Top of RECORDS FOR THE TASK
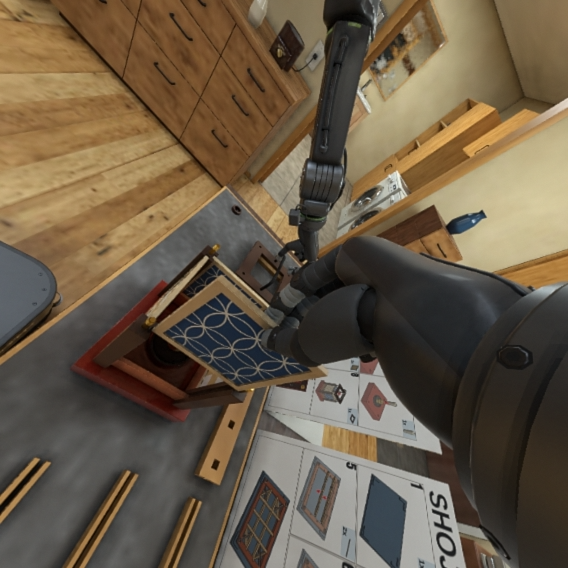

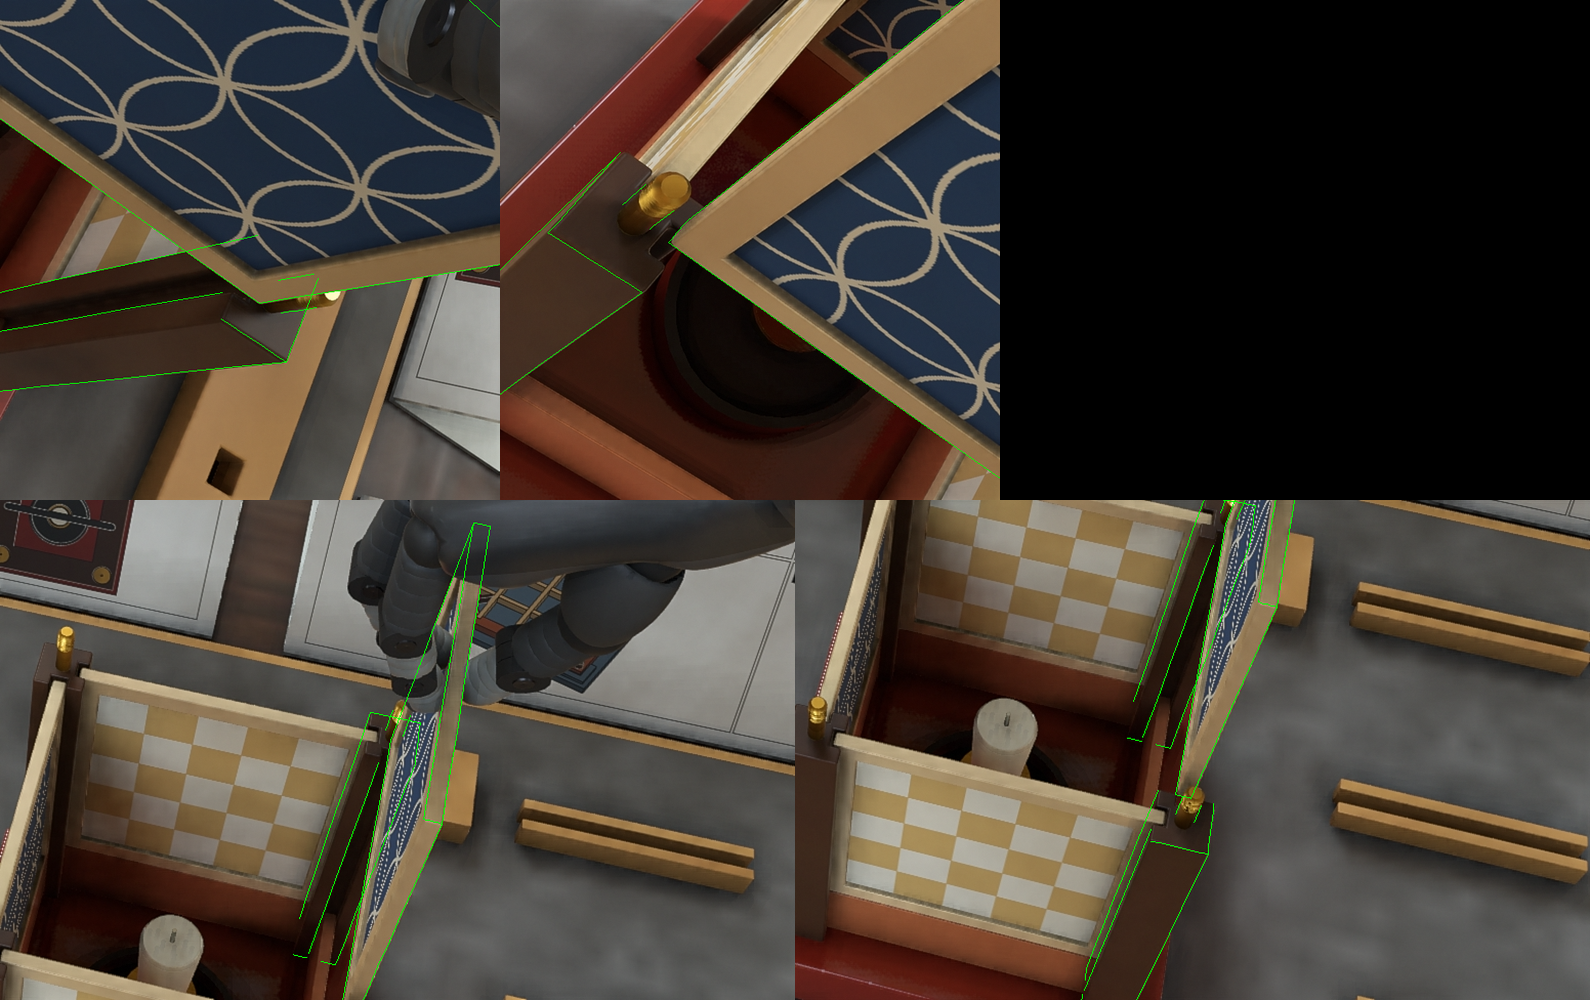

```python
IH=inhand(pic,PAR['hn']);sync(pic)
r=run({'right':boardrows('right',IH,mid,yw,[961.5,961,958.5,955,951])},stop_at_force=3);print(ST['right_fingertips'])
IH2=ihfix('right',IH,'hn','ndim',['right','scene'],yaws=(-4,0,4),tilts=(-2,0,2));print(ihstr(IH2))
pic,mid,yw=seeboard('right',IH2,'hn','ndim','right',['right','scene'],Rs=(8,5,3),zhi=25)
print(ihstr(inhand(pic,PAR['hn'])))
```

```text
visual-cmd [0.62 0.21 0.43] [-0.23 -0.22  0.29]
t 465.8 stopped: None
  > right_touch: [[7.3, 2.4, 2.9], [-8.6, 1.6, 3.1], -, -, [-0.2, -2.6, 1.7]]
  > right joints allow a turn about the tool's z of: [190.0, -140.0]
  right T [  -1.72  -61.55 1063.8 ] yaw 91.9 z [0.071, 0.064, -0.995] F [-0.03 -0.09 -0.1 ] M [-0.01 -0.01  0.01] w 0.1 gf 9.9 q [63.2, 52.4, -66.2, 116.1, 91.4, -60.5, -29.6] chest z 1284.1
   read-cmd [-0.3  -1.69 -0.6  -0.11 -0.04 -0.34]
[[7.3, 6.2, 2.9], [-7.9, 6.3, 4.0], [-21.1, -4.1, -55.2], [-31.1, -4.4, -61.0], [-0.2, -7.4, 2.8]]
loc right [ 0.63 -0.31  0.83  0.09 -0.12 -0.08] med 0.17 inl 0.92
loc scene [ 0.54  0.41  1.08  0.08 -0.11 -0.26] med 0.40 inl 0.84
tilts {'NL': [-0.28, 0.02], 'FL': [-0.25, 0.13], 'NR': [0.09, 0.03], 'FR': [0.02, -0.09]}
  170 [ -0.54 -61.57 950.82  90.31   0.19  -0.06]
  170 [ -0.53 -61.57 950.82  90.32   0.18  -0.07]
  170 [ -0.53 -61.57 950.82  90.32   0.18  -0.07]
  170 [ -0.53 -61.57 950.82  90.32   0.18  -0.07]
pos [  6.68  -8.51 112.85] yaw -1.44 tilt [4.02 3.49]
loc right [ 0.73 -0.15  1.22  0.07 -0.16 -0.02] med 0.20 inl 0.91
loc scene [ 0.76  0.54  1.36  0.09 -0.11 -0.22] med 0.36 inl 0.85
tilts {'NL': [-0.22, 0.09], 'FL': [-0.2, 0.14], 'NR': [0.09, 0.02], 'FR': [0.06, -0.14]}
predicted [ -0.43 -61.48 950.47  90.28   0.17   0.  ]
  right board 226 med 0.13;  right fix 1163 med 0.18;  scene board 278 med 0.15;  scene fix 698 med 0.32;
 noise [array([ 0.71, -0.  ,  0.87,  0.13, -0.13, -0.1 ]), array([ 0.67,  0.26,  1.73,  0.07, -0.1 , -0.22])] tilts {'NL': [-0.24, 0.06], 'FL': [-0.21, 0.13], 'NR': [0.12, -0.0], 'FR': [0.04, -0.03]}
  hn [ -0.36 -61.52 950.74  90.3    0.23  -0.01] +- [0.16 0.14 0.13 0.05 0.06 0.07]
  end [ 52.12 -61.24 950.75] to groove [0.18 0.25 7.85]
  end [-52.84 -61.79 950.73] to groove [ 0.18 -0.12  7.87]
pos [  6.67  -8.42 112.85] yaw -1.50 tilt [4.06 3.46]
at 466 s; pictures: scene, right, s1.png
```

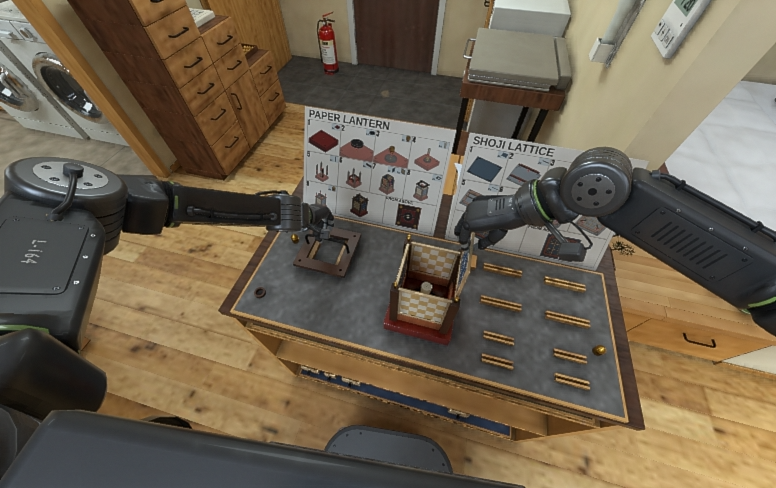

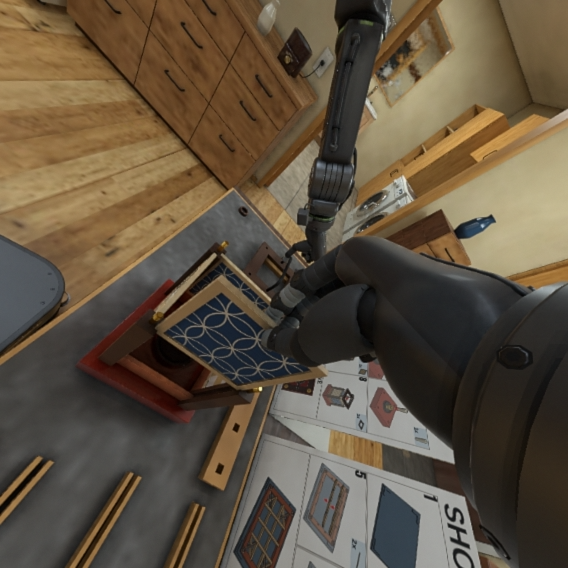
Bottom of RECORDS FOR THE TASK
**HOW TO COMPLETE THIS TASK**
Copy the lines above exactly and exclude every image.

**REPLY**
```python
IH=inhand(pic,PAR['hn']);sync(pic)
r=run({'right':boardrows('right',IH,mid,yw,[961.5,961,958.5,955,951])},stop_at_force=3);print(ST['right_fingertips'])
IH2=ihfix('right',IH,'hn','ndim',['right','scene'],yaws=(-4,0,4),tilts=(-2,0,2));print(ihstr(IH2))
pic,mid,yw=seeboard('right',IH2,'hn','ndim','right',['right','scene'],Rs=(8,5,3),zhi=25)
print(ihstr(inhand(pic,PAR['hn'])))
```

```text
visual-cmd [0.62 0.21 0.43] [-0.23 -0.22  0.29]
t 465.8 stopped: None
  > right_touch: [[7.3, 2.4, 2.9], [-8.6, 1.6, 3.1], -, -, [-0.2, -2.6, 1.7]]
  > right joints allow a turn about the tool's z of: [190.0, -140.0]
  right T [  -1.72  -61.55 1063.8 ] yaw 91.9 z [0.071, 0.064, -0.995] F [-0.03 -0.09 -0.1 ] M [-0.01 -0.01  0.01] w 0.1 gf 9.9 q [63.2, 52.4, -66.2, 116.1, 91.4, -60.5, -29.6] chest z 1284.1
   read-cmd [-0.3  -1.69 -0.6  -0.11 -0.04 -0.34]
[[7.3, 6.2, 2.9], [-7.9, 6.3, 4.0], [-21.1, -4.1, -55.2], [-31.1, -4.4, -61.0], [-0.2, -7.4, 2.8]]
loc right [ 0.63 -0.31  0.83  0.09 -0.12 -0.08] med 0.17 inl 0.92
loc scene [ 0.54  0.41  1.08  0.08 -0.11 -0.26] med 0.40 inl 0.84
tilts {'NL': [-0.28, 0.02], 'FL': [-0.25, 0.13], 'NR': [0.09, 0.03], 'FR': [0.02, -0.09]}
  170 [ -0.54 -61.57 950.82  90.31   0.19  -0.06]
  170 [ -0.53 -61.57 950.82  90.32   0.18  -0.07]
  170 [ -0.53 -61.57 950.82  90.32   0.18  -0.07]
  170 [ -0.53 -61.57 950.82  90.32   0.18  -0.07]
pos [  6.68  -8.51 112.85] yaw -1.44 tilt [4.02 3.49]
loc right [ 0.73 -0.15  1.22  0.07 -0.16 -0.02] med 0.20 inl 0.91
loc scene [ 0.76  0.54  1.36  0.09 -0.11 -0.22] med 0.36 inl 0.85
tilts {'NL': [-0.22, 0.09], 'FL': [-0.2, 0.14], 'NR': [0.09, 0.02], 'FR': [0.06, -0.14]}
predicted [ -0.43 -61.48 950.47  90.28   0.17   0.  ]
  right board 226 med 0.13;  right fix 1163 med 0.18;  scene board 278 med 0.15;  scene fix 698 med 0.32;
 noise [array([ 0.71, -0.  ,  0.87,  0.13, -0.13, -0.1 ]), array([ 0.67,  0.26,  1.73,  0.07, -0.1 , -0.22])] tilts {'NL': [-0.24, 0.06], 'FL': [-0.21, 0.13], 'NR': [0.12, -0.0], 'FR': [0.04, -0.03]}
  hn [ -0.36 -61.52 950.74  90.3    0.23  -0.01] +- [0.16 0.14 0.13 0.05 0.06 0.07]
  end [ 52.12 -61.24 950.75] to groove [0.18 0.25 7.85]
  end [-52.84 -61.79 950.73] to groove [ 0.18 -0.12  7.87]
pos [  6.67  -8.42 112.85] yaw -1.50 tilt [4.06 3.46]
at 466 s; pictures: scene, right, s1.png
```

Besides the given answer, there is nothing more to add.